Cardiac troponins (cTns) historically have been accepted as markers for cardiac injury and myocardial cell necrosis.36, 50 In cats included in our study, cTnI was an independent predictor of hypertension, but not of ocular‐TOD. With treatment of hypertension, cTnI did not decrease, which indicates that it is less useful for assessing the effect of treatment. The human medical literature currently is still confusing, with most studies reporting increases in cTnI in hypertensive patients,19, 51, 52 but a recent study reported decreased cTnI concentrations in hypertensive HCM patients.53 Increased SBP can lead to cardiac remodeling, with initial hypertrophy, followed by apoptotic loss of cardiomyocytes and fibrosis.54 Hypertension may lead to some cardiomyocyte damage and necrosis, but the majority of cells may not have a severely damaged sarcolemma, and therefore, release of cTnI may occur in an alternative manner. Indeed, cell culture studies have confirmed that stimulation of integrins (mechanotransducing molecules in cardiomyocytes) leads to the release of intact cTnI,37 and excised rat hearts put under increased pressure secrete cTnI products independent of ischemia.55 Stretch of cardiomyocytes therefore may induce cTnI release, which may explain why, in our study, cTnI was identified as an independent predictor of hypertension. Despite cTnI being an independent predictor of hypertension, the hypertensive cats did not have significantly higher cTnI concentrations than did the CKD cats. Most hypertensive cats (36 of 49) had underlying CKD, and damage to the heart caused by CKD is a potential explanation for the higher concentrations found in all groups when compared to healthy cats. Additionally, effective antihypertensive treatment did not decrease plasma cTnI concentration. Cardiac troponin I has a long plasma half‐life,16, 56 but hyperthyroid cats undergoing radioactive iodine treatment have decreased cTnI concentrations 3 months after treatment, indicating that the lack of a decrease at the 5‐month time point in our study cannot be explained by the long half‐life of cTnI.46, 57 This observation strengthens the hypothesis that cTnI is higher in all groups when compared to healthy cats because of underlying CKD. Because CKD is a risk factor for the development of hypertension,58 the association between CKD and cTnI may have resulted in the predictive relationship between cTnI and hypertension.

The ultimate aim of identifying biomarkers would be to develop a diagnostic test that can help veterinarians in the challenging diagnosis of hypertension in the absence of ocular‐TOD. When assessing the ROC curves (sensitivity and specificity), none of the biomarkers alone met the criteria to diagnose hypertension.59, 60 When combining all 3 potential markers with an AUC that was significantly different from the line of zero discrimination, using a cutoff for VEGF of 76.1 pg/mL, NT‐proBNP of 134.5 pmol/L, and cTnI of 0.045 ng/mL, the specificity can be increased to 96%. This is however associated with a sensitivity of 31%. A combination of cTnI and VEGF has a specificity 88% and sensitivity of 76% to diagnose hypertensive ocular‐TOD. One cannot argue in favor of replacing a noninvasive method (retinal examination) with an invasive blood test with a lower sensitivity and specificity. This indicates that, although associated with blood pressure, hypertension, and ocular‐TOD, these biomarkers are unlikely to be of clinical utility in the differentiation of white coat from true hypertension when no ocular‐TOD is present.

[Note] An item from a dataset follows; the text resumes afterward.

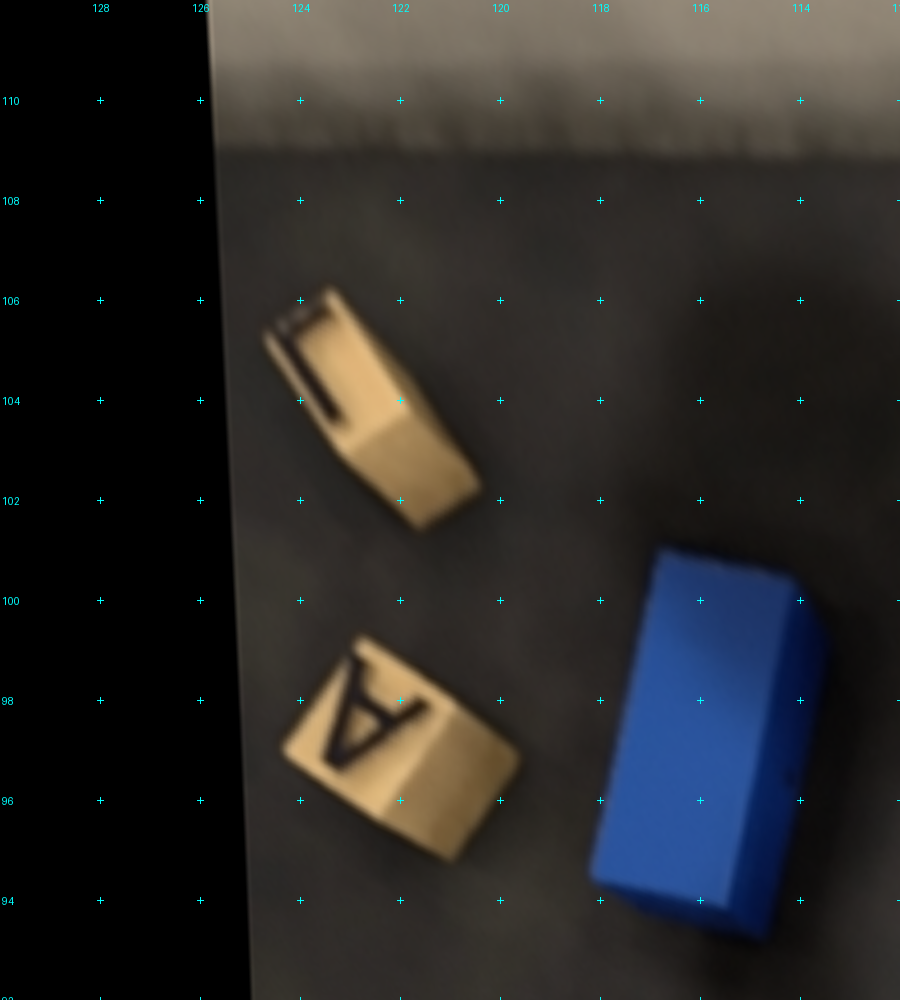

In conclusion, plasma VEGF and cTnI concentrations are independent predictors of hypertension. Vascular endothelial growth factor may play a role in the development of hypertension or ocular‐TOD associated with hypertension, and further research is warranted. Both plasma cTnI and VEGF concentrations may be indicative of less reversible tissue injury, and neither factor decreased with antihypertensive treatment. Plasma NT‐proBNP concentration possibly could be used to assess efficacy of antihypertensive treatment. However, none of the biomarkers performed sufficiently well in predicting ocular‐TOD to serve as a clinical test for hypertension or ocular‐TOD.